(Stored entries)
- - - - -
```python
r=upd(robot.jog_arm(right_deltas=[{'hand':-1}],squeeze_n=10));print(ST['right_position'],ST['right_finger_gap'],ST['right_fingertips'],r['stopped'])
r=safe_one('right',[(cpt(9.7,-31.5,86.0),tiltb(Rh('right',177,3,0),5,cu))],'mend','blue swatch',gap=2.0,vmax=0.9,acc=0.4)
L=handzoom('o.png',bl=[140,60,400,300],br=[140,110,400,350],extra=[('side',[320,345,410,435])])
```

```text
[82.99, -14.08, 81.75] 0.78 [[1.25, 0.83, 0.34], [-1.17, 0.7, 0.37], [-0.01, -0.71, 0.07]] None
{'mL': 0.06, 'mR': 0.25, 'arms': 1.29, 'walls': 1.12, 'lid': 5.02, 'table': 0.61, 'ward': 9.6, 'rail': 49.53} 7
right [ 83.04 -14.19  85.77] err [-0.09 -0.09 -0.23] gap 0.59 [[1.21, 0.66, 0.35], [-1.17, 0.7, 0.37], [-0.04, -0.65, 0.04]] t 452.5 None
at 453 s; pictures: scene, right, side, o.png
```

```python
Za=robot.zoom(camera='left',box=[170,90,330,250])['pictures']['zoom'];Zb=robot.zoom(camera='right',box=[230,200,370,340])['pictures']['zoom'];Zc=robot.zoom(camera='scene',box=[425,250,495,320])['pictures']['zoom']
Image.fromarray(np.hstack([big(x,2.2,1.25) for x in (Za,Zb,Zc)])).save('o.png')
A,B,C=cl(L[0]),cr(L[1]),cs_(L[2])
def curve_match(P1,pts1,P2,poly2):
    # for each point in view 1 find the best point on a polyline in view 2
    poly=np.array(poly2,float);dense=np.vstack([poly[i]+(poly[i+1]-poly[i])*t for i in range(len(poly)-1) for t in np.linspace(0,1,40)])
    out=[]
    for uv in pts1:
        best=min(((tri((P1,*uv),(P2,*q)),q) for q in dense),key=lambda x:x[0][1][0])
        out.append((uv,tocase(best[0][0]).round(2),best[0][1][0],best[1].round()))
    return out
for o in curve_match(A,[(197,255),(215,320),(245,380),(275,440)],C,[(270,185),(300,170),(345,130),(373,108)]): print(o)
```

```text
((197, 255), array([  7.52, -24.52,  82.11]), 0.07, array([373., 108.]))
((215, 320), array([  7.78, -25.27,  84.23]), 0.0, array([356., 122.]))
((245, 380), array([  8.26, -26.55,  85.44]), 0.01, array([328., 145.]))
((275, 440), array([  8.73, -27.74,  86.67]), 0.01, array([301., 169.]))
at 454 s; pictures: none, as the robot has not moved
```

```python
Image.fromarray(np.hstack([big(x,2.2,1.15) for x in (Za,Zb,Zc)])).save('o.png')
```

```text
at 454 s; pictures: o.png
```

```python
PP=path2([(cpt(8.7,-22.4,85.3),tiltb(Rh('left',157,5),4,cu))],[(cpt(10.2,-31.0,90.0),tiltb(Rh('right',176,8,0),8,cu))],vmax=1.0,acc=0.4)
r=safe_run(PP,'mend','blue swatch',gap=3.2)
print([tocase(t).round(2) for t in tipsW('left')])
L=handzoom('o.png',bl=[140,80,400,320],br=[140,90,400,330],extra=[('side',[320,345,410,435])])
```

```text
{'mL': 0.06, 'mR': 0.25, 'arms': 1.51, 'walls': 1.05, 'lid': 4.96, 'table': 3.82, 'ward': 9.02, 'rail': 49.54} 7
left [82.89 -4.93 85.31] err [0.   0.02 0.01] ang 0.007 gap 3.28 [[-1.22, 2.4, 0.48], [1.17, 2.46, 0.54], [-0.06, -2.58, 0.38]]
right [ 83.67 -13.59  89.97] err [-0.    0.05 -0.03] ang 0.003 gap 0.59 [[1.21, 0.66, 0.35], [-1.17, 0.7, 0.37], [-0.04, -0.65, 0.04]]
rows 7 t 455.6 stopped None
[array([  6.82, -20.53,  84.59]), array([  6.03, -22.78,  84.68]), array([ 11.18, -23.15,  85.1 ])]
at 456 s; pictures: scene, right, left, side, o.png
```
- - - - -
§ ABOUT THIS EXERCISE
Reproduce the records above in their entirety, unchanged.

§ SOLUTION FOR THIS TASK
```python
r=upd(robot.jog_arm(right_deltas=[{'hand':-1}],squeeze_n=10));print(ST['right_position'],ST['right_finger_gap'],ST['right_fingertips'],r['stopped'])
r=safe_one('right',[(cpt(9.7,-31.5,86.0),tiltb(Rh('right',177,3,0),5,cu))],'mend','blue swatch',gap=2.0,vmax=0.9,acc=0.4)
L=handzoom('o.png',bl=[140,60,400,300],br=[140,110,400,350],extra=[('side',[320,345,410,435])])
```

```text
[82.99, -14.08, 81.75] 0.78 [[1.25, 0.83, 0.34], [-1.17, 0.7, 0.37], [-0.01, -0.71, 0.07]] None
{'mL': 0.06, 'mR': 0.25, 'arms': 1.29, 'walls': 1.12, 'lid': 5.02, 'table': 0.61, 'ward': 9.6, 'rail': 49.53} 7
right [ 83.04 -14.19  85.77] err [-0.09 -0.09 -0.23] gap 0.59 [[1.21, 0.66, 0.35], [-1.17, 0.7, 0.37], [-0.04, -0.65, 0.04]] t 452.5 None
at 453 s; pictures: scene, right, side, o.png
```

```python
Za=robot.zoom(camera='left',box=[170,90,330,250])['pictures']['zoom'];Zb=robot.zoom(camera='right',box=[230,200,370,340])['pictures']['zoom'];Zc=robot.zoom(camera='scene',box=[425,250,495,320])['pictures']['zoom']
Image.fromarray(np.hstack([big(x,2.2,1.25) for x in (Za,Zb,Zc)])).save('o.png')
A,B,C=cl(L[0]),cr(L[1]),cs_(L[2])
def curve_match(P1,pts1,P2,poly2):
    # for each point in view 1 find the best point on a polyline in view 2
    poly=np.array(poly2,float);dense=np.vstack([poly[i]+(poly[i+1]-poly[i])*t for i in range(len(poly)-1) for t in np.linspace(0,1,40)])
    out=[]
    for uv in pts1:
        best=min(((tri((P1,*uv),(P2,*q)),q) for q in dense),key=lambda x:x[0][1][0])
        out.append((uv,tocase(best[0][0]).round(2),best[0][1][0],best[1].round()))
    return out
for o in curve_match(A,[(197,255),(215,320),(245,380),(275,440)],C,[(270,185),(300,170),(345,130),(373,108)]): print(o)
```

```text
((197, 255), array([  7.52, -24.52,  82.11]), 0.07, array([373., 108.]))
((215, 320), array([  7.78, -25.27,  84.23]), 0.0, array([356., 122.]))
((245, 380), array([  8.26, -26.55,  85.44]), 0.01, array([328., 145.]))
((275, 440), array([  8.73, -27.74,  86.67]), 0.01, array([301., 169.]))
at 454 s; pictures: none, as the robot has not moved
```

```python
Image.fromarray(np.hstack([big(x,2.2,1.15) for x in (Za,Zb,Zc)])).save('o.png')
```

```text
at 454 s; pictures: o.png
```

```python
PP=path2([(cpt(8.7,-22.4,85.3),tiltb(Rh('left',157,5),4,cu))],[(cpt(10.2,-31.0,90.0),tiltb(Rh('right',176,8,0),8,cu))],vmax=1.0,acc=0.4)
r=safe_run(PP,'mend','blue swatch',gap=3.2)
print([tocase(t).round(2) for t in tipsW('left')])
L=handzoom('o.png',bl=[140,80,400,320],br=[140,90,400,330],extra=[('side',[320,345,410,435])])
```

```text
{'mL': 0.06, 'mR': 0.25, 'arms': 1.51, 'walls': 1.05, 'lid': 4.96, 'table': 3.82, 'ward': 9.02, 'rail': 49.54} 7
left [82.89 -4.93 85.31] err [0.   0.02 0.01] ang 0.007 gap 3.28 [[-1.22, 2.4, 0.48], [1.17, 2.46, 0.54], [-0.06, -2.58, 0.38]]
right [ 83.67 -13.59  89.97] err [-0.    0.05 -0.03] ang 0.003 gap 0.59 [[1.21, 0.66, 0.35], [-1.17, 0.7, 0.37], [-0.04, -0.65, 0.04]]
rows 7 t 455.6 stopped None
[array([  6.82, -20.53,  84.59]), array([  6.03, -22.78,  84.68]), array([ 11.18, -23.15,  85.1 ])]
at 456 s; pictures: scene, right, left, side, o.png
```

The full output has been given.